- Vergrämung unter bestimmten Voraussetzungen möglich
Seit März wurde im Bezirk Landeck mehrmals die Präsenz eines Bären nachgewiesen. Neben Wildkamera- und Videoaufnahmen sowie Spuren, Haarproben und einer Losung gab es zuletzt Ende Juni bei einem gerissenen Schaf auf einer Alm im Gemeindegebiet von Nauders den konkreten Verdacht auf die Beteiligung eines Bären. Die Ergebnisse der entnommenen Proben stehen derzeit noch aus. Insgesamt wurde im Bezirk Landeck im heurigen Jahr bisher acht Mal ein Bär nachgewiesen. Die aktuellen Nachweise belegen die Präsenz eines Bären. Die Präsenz weiterer Bären ist auf Basis der Nachweise nach derzeitigem Kenntnisstand sehr unwahrscheinlich.
Alle Nachweise eines Bären bisher waren weit entfernt von Siedlungsgebieten. Derzeit gibt es keine Hinweise, dass sich ein Bär Menschen oder dem Siedlungsraum gezielt nähert. Die Tiroler Landesregierung nimmt die Sorgen der Bevölkerung und der Almwirtschaft jedoch sehr ernst und hat auf Antrag von LHStv Josef Geisler heute, Donnerstag, eine Verordnung erlassen, mit der die rechtlichen Voraussetzungen geschaffen wurden, im Bedarfsfall eine Vergrämung und Besenderung eines Bären in diesem Gebiet zu veranlassen. Diese ist mit Kundmachung heute in Kraft getreten und gilt für die Dauer von acht Wochen.
Vergrämung unter bestimmten Voraussetzungen
Der genaue Aufenthaltsort des Bären ist aktuell nicht bekannt. Aus diesem Grund werden in einem ersten Schritt unter enger Einbindung der Jägerschaft die Monitoring-Maßnahmen – beispielsweise durch Wildkameras – weiter intensiviert.

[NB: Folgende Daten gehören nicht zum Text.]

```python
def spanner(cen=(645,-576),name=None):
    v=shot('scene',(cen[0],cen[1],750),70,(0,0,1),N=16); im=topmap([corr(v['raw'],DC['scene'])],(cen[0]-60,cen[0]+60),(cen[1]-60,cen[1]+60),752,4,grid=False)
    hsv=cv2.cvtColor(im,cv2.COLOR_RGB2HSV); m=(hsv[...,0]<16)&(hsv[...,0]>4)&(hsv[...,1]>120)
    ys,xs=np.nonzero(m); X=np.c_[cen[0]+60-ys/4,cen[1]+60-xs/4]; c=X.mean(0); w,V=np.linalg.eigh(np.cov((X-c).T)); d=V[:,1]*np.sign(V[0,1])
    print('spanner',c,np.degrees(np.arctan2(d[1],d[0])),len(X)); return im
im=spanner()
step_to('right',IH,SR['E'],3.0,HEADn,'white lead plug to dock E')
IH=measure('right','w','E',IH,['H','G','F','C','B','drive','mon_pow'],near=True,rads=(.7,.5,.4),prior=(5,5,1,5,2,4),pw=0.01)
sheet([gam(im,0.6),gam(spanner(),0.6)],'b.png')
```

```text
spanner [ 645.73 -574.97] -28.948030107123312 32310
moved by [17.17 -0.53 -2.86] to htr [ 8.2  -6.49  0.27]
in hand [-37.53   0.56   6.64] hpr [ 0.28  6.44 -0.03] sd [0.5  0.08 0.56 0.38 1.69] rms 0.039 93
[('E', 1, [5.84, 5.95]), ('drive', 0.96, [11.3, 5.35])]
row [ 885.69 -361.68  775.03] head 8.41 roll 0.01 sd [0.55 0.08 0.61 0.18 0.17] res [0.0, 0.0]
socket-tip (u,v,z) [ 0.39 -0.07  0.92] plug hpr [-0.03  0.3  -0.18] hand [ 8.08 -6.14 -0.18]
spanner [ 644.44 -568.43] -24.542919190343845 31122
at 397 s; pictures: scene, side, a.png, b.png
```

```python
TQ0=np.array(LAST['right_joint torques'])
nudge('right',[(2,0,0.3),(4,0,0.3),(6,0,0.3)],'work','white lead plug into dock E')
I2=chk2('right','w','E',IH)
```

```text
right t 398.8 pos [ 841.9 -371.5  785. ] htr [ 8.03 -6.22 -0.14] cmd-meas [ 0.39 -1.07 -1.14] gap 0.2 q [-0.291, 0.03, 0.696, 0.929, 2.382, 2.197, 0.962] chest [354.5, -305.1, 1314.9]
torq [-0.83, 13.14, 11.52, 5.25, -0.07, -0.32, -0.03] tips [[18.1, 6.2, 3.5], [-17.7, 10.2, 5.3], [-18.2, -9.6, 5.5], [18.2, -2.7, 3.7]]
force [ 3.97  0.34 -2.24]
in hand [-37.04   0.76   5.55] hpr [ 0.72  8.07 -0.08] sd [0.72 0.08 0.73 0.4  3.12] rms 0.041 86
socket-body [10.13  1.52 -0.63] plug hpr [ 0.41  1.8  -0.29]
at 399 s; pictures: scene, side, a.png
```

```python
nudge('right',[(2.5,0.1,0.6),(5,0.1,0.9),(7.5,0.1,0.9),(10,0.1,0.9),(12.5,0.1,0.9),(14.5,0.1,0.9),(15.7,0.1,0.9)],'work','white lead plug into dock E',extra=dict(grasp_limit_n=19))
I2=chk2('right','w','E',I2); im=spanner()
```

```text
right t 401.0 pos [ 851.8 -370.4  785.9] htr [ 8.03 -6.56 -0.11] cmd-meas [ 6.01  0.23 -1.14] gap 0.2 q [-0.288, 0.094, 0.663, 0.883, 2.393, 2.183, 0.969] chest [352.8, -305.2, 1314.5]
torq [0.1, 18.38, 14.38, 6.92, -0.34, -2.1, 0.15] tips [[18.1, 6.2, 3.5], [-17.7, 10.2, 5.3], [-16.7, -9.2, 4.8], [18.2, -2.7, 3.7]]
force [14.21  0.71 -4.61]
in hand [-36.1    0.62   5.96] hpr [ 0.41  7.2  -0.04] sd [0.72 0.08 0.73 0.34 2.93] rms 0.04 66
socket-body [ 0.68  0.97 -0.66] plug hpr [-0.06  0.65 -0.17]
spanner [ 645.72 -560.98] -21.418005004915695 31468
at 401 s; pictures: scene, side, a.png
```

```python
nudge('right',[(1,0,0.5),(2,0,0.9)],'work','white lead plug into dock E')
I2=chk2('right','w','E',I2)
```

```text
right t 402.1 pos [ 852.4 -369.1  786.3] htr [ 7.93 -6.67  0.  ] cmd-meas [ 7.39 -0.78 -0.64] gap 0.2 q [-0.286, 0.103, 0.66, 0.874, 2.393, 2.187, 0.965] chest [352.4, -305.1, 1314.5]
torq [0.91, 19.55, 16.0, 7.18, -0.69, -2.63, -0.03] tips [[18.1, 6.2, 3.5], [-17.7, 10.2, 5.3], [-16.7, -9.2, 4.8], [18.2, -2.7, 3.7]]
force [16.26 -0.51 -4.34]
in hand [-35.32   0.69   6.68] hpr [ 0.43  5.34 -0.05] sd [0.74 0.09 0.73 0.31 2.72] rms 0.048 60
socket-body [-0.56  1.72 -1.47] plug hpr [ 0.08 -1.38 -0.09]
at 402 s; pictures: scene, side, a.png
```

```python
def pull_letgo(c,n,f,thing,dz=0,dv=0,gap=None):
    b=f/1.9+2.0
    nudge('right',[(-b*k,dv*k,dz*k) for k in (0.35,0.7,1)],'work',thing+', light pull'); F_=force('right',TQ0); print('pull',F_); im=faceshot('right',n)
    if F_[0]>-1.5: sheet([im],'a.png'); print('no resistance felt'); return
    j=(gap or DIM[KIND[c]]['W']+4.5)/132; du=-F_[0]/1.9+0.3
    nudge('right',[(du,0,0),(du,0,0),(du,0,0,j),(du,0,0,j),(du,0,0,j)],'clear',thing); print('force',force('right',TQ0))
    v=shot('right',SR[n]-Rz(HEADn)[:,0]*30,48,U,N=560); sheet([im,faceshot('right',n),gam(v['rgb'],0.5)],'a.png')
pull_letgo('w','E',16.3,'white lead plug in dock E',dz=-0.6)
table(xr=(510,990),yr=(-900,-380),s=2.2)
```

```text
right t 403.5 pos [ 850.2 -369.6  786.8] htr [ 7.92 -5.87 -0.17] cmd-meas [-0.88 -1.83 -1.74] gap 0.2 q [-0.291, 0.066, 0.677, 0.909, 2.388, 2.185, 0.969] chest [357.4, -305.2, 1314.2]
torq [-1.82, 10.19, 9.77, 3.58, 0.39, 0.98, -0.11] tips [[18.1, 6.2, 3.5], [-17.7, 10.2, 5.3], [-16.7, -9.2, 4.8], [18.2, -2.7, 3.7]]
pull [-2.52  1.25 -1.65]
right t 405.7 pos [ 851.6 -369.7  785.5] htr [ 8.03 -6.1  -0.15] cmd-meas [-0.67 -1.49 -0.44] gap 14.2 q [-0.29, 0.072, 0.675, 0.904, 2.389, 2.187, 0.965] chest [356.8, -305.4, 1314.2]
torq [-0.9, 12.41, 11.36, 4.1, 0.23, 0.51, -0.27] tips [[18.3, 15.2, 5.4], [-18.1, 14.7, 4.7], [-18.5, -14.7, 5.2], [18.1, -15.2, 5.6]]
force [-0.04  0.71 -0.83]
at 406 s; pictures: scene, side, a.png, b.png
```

Auf Grundlage der Verordnung besteht ab Mitternacht in den in der Verordnung festgehaltenen Jagdgebieten im Bezirk Landeck unter bestimmten Voraussetzungen die Möglichkeit im Bedarfsfall jederzeit eine Vergrämung zu autorisieren bzw. anzuordnen. Unter Vergrämung versteht man Maßnahmen, die gezielt darauf abzielen, das Tier vorsorglich abzuschrecken und ihm beispielsweise beizubringen, dass die Nähe des Menschen unangenehm oder gefährlich ist, ohne es zu verletzen oder zu töten. Dazu zählen laut Verordnung Lichtreize in Verbindung mit akustischen Signalen, Gummigeschosse oder Knallkörper.
Sichtungen melden
Das Land Tirol appelliert weiterhin an die Bevölkerung, Sichtungen von Großraubtieren möglichst rasch über das Sichtungsformular auf der Website des Landes Tirol oder direkt an die zuständige Bezirkshauptmannschaft zu melden. Besonders wichtig für die fachliche Beurteilung ist Bildmaterial. Verhaltenstipps im Falle einer Begegnung mit einem Bären finden sich auf der Website des Landes sowie weitere Informationen in der Land Tirol App und unter www.tirol.gv.at/baer_wolf_luchs.